Hardware/Software Co-Design Approaches to System Security

Prof. Alok Choudhary

Director - Center for Ultra-Scale Computing and Security
Professor, Department of Electrical and Computer Engineering and Marketing and Technology Management, Kellogg School of Management
Northwestern University, Evanston, IL, USA
choudhar@ece.northwestern.edu

 

Abstract

Computer and Information security has become a critical and central problem in this connected "any-time, any-where" world. One of the key problems facing the computer industry today involves ensuring the integrity of end-user applications and data. One way to consider the security problem is the unauthorized execution of code on a particular system. Researchers in the relatively new field of software protection investigate the development and evaluation of controls that prevent the unauthorized modification or use of system software. While many previously developed protection schemes have provided a strong level of security, their overall effectiveness has been hindered by a lack of transparency to the user in terms of performance overhead. Other approaches take to the opposite extreme and sacrifice security for the sake of this need for transparency.

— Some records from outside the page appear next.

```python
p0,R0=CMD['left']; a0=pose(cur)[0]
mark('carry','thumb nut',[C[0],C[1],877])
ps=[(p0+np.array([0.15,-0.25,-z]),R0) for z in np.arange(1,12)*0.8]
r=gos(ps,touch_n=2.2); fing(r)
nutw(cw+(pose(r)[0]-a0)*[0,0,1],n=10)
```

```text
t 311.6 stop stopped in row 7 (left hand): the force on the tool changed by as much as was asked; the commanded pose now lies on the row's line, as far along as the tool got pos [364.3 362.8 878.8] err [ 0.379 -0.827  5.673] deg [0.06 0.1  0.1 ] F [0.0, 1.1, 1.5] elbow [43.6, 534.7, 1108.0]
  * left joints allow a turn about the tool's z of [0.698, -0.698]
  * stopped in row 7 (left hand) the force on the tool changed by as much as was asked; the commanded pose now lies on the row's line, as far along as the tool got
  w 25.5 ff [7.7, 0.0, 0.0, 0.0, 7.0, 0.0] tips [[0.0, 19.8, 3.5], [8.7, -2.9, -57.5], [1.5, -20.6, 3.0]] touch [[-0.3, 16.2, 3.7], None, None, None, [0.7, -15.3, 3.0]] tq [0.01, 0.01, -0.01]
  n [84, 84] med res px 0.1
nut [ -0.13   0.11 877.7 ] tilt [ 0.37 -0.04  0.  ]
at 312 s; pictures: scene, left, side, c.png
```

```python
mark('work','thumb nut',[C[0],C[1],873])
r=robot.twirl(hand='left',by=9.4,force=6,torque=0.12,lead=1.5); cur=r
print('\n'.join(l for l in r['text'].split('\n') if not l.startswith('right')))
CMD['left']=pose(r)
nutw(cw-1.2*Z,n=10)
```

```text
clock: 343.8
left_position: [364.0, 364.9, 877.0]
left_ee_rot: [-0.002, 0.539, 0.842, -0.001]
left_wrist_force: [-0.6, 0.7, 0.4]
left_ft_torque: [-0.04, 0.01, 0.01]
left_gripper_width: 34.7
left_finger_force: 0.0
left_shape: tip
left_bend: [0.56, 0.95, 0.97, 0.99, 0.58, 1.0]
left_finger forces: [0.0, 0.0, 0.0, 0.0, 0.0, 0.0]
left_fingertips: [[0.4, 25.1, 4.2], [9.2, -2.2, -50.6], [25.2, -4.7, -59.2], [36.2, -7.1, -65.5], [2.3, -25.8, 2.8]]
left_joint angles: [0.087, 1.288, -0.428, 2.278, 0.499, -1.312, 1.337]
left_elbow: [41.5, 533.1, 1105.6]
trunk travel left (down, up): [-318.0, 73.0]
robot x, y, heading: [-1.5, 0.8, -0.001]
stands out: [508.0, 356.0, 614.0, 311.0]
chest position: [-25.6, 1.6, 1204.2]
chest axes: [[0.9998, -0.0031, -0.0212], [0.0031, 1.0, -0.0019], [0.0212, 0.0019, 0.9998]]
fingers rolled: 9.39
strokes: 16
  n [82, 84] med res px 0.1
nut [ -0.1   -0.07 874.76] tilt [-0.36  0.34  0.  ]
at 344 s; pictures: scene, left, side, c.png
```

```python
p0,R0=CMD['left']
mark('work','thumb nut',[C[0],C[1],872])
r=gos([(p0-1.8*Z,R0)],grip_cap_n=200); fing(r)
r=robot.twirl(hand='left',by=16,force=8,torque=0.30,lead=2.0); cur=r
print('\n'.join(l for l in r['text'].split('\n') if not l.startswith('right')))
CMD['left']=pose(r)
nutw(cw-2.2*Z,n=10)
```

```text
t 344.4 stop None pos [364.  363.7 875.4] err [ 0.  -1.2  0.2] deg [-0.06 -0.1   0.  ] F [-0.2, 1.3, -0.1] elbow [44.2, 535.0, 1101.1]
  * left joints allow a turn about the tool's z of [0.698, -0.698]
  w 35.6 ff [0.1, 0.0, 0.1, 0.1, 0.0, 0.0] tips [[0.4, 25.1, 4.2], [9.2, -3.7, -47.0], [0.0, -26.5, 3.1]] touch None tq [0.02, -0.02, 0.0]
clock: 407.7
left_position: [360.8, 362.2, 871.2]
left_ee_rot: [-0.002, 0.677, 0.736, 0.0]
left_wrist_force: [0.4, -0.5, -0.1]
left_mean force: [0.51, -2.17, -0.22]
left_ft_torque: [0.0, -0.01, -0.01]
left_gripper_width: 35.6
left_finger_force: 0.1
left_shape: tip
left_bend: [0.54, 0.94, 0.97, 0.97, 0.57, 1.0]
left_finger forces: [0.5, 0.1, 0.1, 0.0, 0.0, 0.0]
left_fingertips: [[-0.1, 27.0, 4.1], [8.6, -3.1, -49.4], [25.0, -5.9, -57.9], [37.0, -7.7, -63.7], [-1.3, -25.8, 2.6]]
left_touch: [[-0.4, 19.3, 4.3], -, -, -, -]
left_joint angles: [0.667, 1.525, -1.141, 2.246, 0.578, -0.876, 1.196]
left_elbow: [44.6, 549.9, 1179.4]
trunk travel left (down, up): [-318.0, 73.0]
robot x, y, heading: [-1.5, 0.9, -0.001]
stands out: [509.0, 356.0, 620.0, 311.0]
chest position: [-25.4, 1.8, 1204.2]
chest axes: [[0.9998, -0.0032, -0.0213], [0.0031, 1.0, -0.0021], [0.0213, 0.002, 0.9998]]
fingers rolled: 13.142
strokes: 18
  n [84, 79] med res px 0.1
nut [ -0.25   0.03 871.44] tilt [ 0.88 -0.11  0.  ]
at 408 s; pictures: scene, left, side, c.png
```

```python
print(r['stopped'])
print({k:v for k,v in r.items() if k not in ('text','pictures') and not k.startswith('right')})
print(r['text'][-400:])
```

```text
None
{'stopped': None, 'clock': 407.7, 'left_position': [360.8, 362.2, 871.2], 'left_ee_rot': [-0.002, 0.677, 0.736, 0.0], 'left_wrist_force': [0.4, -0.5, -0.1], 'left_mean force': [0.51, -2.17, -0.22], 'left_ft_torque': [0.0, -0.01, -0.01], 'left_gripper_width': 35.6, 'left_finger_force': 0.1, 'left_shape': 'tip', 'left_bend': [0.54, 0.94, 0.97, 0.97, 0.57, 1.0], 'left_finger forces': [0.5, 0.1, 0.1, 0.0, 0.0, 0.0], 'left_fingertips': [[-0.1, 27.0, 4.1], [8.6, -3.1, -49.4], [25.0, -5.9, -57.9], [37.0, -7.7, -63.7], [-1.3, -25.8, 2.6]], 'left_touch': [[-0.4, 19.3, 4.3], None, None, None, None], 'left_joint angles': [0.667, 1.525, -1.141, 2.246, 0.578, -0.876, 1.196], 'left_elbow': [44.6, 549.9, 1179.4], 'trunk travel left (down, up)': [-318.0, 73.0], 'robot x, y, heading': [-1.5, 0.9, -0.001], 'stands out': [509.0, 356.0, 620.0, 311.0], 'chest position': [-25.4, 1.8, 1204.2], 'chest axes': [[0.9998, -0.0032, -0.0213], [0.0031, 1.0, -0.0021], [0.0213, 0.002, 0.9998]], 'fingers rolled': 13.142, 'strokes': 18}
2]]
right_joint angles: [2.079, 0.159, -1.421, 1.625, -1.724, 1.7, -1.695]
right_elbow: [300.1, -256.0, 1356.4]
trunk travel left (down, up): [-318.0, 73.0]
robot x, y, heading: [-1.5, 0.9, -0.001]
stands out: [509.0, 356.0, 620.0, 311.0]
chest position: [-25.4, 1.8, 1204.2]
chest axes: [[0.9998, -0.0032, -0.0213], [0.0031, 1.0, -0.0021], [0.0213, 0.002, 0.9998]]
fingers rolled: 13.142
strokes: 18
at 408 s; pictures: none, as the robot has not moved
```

In this talk, We will first present an overview of the security problems. Then I will present an architecture for software protection that provides both security and user transparency by utilizing the concepts of multiple programmable cores on modern processors. In the past additional resources have mainly been used for performance enhancements. In this work, we present ways to use part of additional resources to dynamically enhance security and protection using the co-processing paradigm. We demonstrate some initial results by using FPGAs as co-processors to accelerate execution of programs in a cryptographic environment, while maintaining the flexibility through reprogramming to carry out any compiler-driven protections that may be application-specific. Finally, we describe some of the specific problems such as untrusted foundry, multi-level separation etc. that we are addressing using our overall approach.


Short Bio

Alok Choudhary is professor in the Electrical and Computer Engineering Department and at the Kellogg School of Management at Northwestern University. He is also the director of the multidisciplinary center on ultra-scale computing and Information Security. He joined Northwestern in 1996. Prior to that he was a faculty member of the ECE department at Syracuse University. Alok Choudhary received his Ph.D. from University of Illinois, Urbana-Champaign, in Electrical and Computer Engineering, in 1989, M.S. from University of Massachusetts, Amherst, in 1986 and B.E.(Hons.) from Birla Institute of Technology and Science, Pilani, India in 1982.

Alok Choudhary received the National Science Foundation's Young Investigator Award in 1993. He has published more than 300 papers in various journals and conferences in various areas. He has also written a book and several book chapters on the above topics. His research has been sponsored by (past and present) DARPA, NSF, NASA, AFOSR, ONR, DOE, Intel, IBM, and TI. He is a fellow of IEEE.